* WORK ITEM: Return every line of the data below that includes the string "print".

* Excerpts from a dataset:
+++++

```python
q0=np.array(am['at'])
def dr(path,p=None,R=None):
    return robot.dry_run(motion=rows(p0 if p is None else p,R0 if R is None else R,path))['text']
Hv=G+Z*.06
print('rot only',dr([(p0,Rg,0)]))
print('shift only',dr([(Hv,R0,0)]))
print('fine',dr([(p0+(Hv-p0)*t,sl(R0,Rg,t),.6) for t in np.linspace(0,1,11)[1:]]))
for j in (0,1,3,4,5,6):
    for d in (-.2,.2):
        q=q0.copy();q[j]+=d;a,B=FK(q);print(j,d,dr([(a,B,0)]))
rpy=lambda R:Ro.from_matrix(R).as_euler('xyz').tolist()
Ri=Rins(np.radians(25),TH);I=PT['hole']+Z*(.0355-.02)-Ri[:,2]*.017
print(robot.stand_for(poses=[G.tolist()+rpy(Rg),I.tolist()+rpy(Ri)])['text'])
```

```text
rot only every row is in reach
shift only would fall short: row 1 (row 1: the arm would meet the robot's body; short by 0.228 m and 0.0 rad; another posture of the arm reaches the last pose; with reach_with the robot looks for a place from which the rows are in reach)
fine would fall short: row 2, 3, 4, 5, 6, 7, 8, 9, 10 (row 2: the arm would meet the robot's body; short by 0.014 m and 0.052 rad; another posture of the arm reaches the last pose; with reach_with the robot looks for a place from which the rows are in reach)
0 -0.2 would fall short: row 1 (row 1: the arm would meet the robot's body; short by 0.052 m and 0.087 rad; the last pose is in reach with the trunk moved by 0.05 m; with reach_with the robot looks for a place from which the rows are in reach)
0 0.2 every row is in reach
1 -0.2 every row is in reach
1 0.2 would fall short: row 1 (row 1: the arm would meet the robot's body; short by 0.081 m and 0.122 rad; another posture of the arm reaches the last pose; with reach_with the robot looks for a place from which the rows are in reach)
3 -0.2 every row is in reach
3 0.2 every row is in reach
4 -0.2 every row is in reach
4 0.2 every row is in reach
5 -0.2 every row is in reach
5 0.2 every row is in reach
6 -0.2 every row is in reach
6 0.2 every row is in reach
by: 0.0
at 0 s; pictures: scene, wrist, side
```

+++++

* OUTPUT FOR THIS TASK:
print('rot only',dr([(p0,Rg,0)]))
print('shift only',dr([(Hv,R0,0)]))
print('fine',dr([(p0+(Hv-p0)*t,sl(R0,Rg,t),.6) for t in np.linspace(0,1,11)[1:]]))
        q=q0.copy();q[j]+=d;a,B=FK(q);print(j,d,dr([(a,B,0)]))
print(robot.stand_for(poses=[G.tolist()+rpy(Rg),I.tolist()+rpy(Ri)])['text'])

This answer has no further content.